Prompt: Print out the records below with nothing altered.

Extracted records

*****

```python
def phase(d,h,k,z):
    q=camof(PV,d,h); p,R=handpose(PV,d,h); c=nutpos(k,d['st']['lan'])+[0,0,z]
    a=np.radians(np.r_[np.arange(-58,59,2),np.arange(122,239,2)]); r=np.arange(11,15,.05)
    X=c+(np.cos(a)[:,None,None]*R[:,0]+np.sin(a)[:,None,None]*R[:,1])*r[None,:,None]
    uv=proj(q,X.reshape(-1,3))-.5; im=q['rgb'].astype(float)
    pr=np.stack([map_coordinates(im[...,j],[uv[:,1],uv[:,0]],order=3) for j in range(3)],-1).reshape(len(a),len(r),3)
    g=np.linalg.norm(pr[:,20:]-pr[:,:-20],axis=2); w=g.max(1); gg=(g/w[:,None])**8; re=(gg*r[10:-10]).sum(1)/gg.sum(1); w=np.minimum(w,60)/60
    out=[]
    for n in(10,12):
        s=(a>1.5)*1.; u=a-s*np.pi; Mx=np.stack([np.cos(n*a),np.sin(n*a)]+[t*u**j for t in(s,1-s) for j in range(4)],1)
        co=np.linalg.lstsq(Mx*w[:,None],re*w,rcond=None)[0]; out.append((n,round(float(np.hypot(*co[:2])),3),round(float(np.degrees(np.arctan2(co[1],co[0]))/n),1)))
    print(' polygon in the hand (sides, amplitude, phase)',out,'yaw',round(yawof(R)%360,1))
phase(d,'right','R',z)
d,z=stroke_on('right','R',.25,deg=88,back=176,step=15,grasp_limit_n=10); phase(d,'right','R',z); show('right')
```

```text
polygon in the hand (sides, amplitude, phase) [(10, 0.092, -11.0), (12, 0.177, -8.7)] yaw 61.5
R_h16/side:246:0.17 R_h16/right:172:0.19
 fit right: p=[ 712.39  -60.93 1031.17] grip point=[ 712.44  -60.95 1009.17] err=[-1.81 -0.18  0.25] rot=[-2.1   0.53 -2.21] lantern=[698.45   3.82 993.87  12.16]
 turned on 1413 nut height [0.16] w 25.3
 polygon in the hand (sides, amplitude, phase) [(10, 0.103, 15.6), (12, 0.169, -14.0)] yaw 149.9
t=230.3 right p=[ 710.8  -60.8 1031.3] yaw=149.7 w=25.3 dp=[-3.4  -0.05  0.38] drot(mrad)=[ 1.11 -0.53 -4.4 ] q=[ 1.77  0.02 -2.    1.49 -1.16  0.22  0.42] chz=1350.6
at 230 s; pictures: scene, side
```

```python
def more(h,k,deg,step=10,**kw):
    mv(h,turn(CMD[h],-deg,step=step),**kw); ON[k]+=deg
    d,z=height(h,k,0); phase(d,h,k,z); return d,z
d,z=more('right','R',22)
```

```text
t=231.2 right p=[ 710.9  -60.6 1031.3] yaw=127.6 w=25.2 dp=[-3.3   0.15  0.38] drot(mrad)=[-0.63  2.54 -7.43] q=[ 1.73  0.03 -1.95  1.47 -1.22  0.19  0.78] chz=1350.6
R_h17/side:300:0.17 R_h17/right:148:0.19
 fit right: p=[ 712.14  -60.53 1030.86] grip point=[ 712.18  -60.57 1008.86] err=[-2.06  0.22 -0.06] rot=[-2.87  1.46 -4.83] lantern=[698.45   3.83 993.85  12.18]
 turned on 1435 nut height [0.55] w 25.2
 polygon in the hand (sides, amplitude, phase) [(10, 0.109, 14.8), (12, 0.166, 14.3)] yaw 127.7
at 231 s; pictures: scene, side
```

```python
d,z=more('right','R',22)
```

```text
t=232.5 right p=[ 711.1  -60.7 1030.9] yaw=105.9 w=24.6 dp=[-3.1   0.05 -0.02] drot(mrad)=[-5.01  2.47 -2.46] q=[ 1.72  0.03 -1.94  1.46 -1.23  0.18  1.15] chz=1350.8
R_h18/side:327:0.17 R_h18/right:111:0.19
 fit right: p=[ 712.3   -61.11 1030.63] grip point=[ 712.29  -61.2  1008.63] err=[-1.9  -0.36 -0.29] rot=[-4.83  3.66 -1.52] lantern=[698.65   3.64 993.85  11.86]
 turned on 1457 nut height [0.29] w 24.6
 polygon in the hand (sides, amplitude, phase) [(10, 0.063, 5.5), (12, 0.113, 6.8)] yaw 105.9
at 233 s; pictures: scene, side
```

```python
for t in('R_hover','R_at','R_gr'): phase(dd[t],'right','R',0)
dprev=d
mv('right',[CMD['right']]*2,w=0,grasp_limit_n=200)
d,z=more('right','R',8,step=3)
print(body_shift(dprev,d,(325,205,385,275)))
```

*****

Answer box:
```python
def phase(d,h,k,z):
    q=camof(PV,d,h); p,R=handpose(PV,d,h); c=nutpos(k,d['st']['lan'])+[0,0,z]
    a=np.radians(np.r_[np.arange(-58,59,2),np.arange(122,239,2)]); r=np.arange(11,15,.05)
    X=c+(np.cos(a)[:,None,None]*R[:,0]+np.sin(a)[:,None,None]*R[:,1])*r[None,:,None]
    uv=proj(q,X.reshape(-1,3))-.5; im=q['rgb'].astype(float)
    pr=np.stack([map_coordinates(im[...,j],[uv[:,1],uv[:,0]],order=3) for j in range(3)],-1).reshape(len(a),len(r),3)
    g=np.linalg.norm(pr[:,20:]-pr[:,:-20],axis=2); w=g.max(1); gg=(g/w[:,None])**8; re=(gg*r[10:-10]).sum(1)/gg.sum(1); w=np.minimum(w,60)/60
    out=[]
    for n in(10,12):
        s=(a>1.5)*1.; u=a-s*np.pi; Mx=np.stack([np.cos(n*a),np.sin(n*a)]+[t*u**j for t in(s,1-s) for j in range(4)],1)
        co=np.linalg.lstsq(Mx*w[:,None],re*w,rcond=None)[0]; out.append((n,round(float(np.hypot(*co[:2])),3),round(float(np.degrees(np.arctan2(co[1],co[0]))/n),1)))
    print(' polygon in the hand (sides, amplitude, phase)',out,'yaw',round(yawof(R)%360,1))
phase(d,'right','R',z)
d,z=stroke_on('right','R',.25,deg=88,back=176,step=15,grasp_limit_n=10); phase(d,'right','R',z); show('right')
```

```text
polygon in the hand (sides, amplitude, phase) [(10, 0.092, -11.0), (12, 0.177, -8.7)] yaw 61.5
R_h16/side:246:0.17 R_h16/right:172:0.19
 fit right: p=[ 712.39  -60.93 1031.17] grip point=[ 712.44  -60.95 1009.17] err=[-1.81 -0.18  0.25] rot=[-2.1   0.53 -2.21] lantern=[698.45   3.82 993.87  12.16]
 turned on 1413 nut height [0.16] w 25.3
 polygon in the hand (sides, amplitude, phase) [(10, 0.103, 15.6), (12, 0.169, -14.0)] yaw 149.9
t=230.3 right p=[ 710.8  -60.8 1031.3] yaw=149.7 w=25.3 dp=[-3.4  -0.05  0.38] drot(mrad)=[ 1.11 -0.53 -4.4 ] q=[ 1.77  0.02 -2.    1.49 -1.16  0.22  0.42] chz=1350.6
at 230 s; pictures: scene, side
```

```python
def more(h,k,deg,step=10,**kw):
    mv(h,turn(CMD[h],-deg,step=step),**kw); ON[k]+=deg
    d,z=height(h,k,0); phase(d,h,k,z); return d,z
d,z=more('right','R',22)
```

```text
t=231.2 right p=[ 710.9  -60.6 1031.3] yaw=127.6 w=25.2 dp=[-3.3   0.15  0.38] drot(mrad)=[-0.63  2.54 -7.43] q=[ 1.73  0.03 -1.95  1.47 -1.22  0.19  0.78] chz=1350.6
R_h17/side:300:0.17 R_h17/right:148:0.19
 fit right: p=[ 712.14  -60.53 1030.86] grip point=[ 712.18  -60.57 1008.86] err=[-2.06  0.22 -0.06] rot=[-2.87  1.46 -4.83] lantern=[698.45   3.83 993.85  12.18]
 turned on 1435 nut height [0.55] w 25.2
 polygon in the hand (sides, amplitude, phase) [(10, 0.109, 14.8), (12, 0.166, 14.3)] yaw 127.7
at 231 s; pictures: scene, side
```

```python
d,z=more('right','R',22)
```

```text
t=232.5 right p=[ 711.1  -60.7 1030.9] yaw=105.9 w=24.6 dp=[-3.1   0.05 -0.02] drot(mrad)=[-5.01  2.47 -2.46] q=[ 1.72  0.03 -1.94  1.46 -1.23  0.18  1.15] chz=1350.8
R_h18/side:327:0.17 R_h18/right:111:0.19
 fit right: p=[ 712.3   -61.11 1030.63] grip point=[ 712.29  -61.2  1008.63] err=[-1.9  -0.36 -0.29] rot=[-4.83  3.66 -1.52] lantern=[698.65   3.64 993.85  11.86]
 turned on 1457 nut height [0.29] w 24.6
 polygon in the hand (sides, amplitude, phase) [(10, 0.063, 5.5), (12, 0.113, 6.8)] yaw 105.9
at 233 s; pictures: scene, side
```

```python
for t in('R_hover','R_at','R_gr'): phase(dd[t],'right','R',0)
dprev=d
mv('right',[CMD['right']]*2,w=0,grasp_limit_n=200)
d,z=more('right','R',8,step=3)
print(body_shift(dprev,d,(325,205,385,275)))
```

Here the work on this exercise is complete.